With the appeal accepted by the US Supreme Court, security researchers and technology companies are concerned with the potential for the case to turn independent vulnerability research into unauthorized access and, thus, a prosecutable offense. If the US Supreme Court rules that Van Buren's actions are a violation of the CFAA, it will undermine software and cloud security, says Casey Ellis, chief technology officer and founder of crowdsourced bug bounty firm Bugcrowd.
"Unauthorized access is one of the main purposes of security research—by making it illegal, researchers will be unable to effectively do their jobs, the organization will not be able to close all vulnerabilities, and attackers will win," Ellis says, adding, "the purpose of the CFAA is to outlaw malicious cyberattacks, not grant organizations the ability to halt vulnerability reporting by holding ethical researchers legally accountable for their actions."
The list of interested parties filing so-called Amicus briefs in the case pit the usual suspects against each other: Digital rights groups—such as the American Civil Liberties Union, the Center for Democracy and Technology, and Electronic Frontier Foundation—against law enforcement—specifically, the Federal Law Enforcement Officers Association, and security researchers and security firms—such as Rapid7 and Bugcrowd—against organizations such as the financial group Managed Funds Association (MFA) and mobile voting firm Voatz.
The MFA worried about "faithless employees" stealing client information, financial information and trade secrets, while Voatz raised its concerns that independent research—such as a recent paper authored by Massachussetts Institute of Technology (MIT) researchers that found significant security issues with its mobile voting application—is not in the cause of security. On September 3, Voatz filed its brief in response to the filing on behalf of security researchers.
"We're not advocating to limit anyone's freedom – we're saying it's difficult to distinguish between good and bad faith attacks in the midst of a live election," the company said in a statement sent to Dark Reading. "For everyone's sake, it's better to work collaboratively with the organization — bad actors disguise themselves as good actors on a regular basis. All attempts to break into or tamper with an election system during a live election need to be treated as hostile unless prior authorization was specifically granted."
The MIT research used the Voatz app and a reverse-engineered version of the backend server, and never took place during a live election, according to a paper published at the prestigious USENIX Security Conference last month.
"As performing a security analysis against a running election server would raise a number of unacceptable legal and ethical concerns, we instead chose to perform all of our analyses in a 'cleanroom' environment, connecting only to our own servers," Michael Specter, a PhD candidate in computer science at MIT, and his co-authors stated in the paper. A later analysis funded by Voatz actually verified all the vulnerabilities plus a significant number of additional issues.
Yet, other technology companies and organizations have voiced support for security researchers and limiting the application of the Computer Fraud and Abuse Act. In their joint Amicus brief, software-developer tools maker Atlassian, browser maker Mozilla, and e-commerce platform firm Shopify all supported security researchers' efforts.

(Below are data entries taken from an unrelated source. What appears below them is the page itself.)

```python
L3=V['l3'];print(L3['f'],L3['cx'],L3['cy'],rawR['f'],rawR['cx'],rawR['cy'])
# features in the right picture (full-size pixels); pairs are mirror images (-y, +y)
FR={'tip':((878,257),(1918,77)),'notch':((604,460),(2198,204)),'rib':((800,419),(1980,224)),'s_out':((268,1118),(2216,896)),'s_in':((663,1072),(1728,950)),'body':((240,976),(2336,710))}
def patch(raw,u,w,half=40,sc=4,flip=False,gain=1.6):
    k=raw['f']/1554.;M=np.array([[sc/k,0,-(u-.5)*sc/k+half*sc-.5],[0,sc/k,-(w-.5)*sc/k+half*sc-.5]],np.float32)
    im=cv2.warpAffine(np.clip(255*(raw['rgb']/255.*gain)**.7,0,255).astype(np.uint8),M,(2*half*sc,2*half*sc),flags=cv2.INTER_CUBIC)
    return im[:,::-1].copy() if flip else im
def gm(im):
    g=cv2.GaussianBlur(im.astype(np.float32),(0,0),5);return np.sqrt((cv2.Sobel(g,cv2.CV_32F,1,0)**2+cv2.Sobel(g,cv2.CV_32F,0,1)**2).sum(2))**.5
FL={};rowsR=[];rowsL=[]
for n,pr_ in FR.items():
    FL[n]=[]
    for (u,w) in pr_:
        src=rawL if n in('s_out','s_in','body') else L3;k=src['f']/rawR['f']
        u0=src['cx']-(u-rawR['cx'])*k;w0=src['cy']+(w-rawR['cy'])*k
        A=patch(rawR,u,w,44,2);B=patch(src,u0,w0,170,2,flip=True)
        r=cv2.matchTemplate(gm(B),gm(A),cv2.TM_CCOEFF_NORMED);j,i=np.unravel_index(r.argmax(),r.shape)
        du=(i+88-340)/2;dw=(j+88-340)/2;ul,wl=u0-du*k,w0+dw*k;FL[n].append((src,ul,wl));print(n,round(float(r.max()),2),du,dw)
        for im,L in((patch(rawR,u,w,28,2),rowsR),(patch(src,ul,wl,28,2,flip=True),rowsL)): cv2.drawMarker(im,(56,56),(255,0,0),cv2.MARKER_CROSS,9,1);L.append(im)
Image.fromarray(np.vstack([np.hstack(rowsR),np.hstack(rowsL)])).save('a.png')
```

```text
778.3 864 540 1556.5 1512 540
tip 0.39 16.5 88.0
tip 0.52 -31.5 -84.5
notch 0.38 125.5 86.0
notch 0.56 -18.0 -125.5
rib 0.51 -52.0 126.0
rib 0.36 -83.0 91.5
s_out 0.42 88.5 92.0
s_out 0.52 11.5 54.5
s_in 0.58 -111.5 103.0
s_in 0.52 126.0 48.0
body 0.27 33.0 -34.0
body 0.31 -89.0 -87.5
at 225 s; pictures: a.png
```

"Effective computer security ... entails creating systems that are resilient to computer hackers. That requires letting people, including members of the robust community of independent security researchers, probe and test our computer networks," the companies stated, adding "[a]n overbroad reading of the CFAA, however, chills ... critical security research. Security experts may not think it worth the risk to conduct their research without a clear definition of what it means to 'exceed authorized access,' especially when mere terms of service violations have been used to impose criminal penalties in the past."
Security researchers are not the only ones at risk, says Bugcrowd's Ellis. Anyone who uses a computer system in a way not intended by the manufacturer could find themselves the target of legal action and, perhaps, prosecution, he says.
"The law is so broadly written that it criminalizes acts that otherwise violate a website's terms of services, from lying about your name on a Web form to the socially beneficial security testing that ethical security researchers undertake," he says. "A broader interpretation of 'exceeds unauthorized access' in CFAA works directly against the goals of a safer and more resilient Internet."
A date for oral arguments in the case has not been set.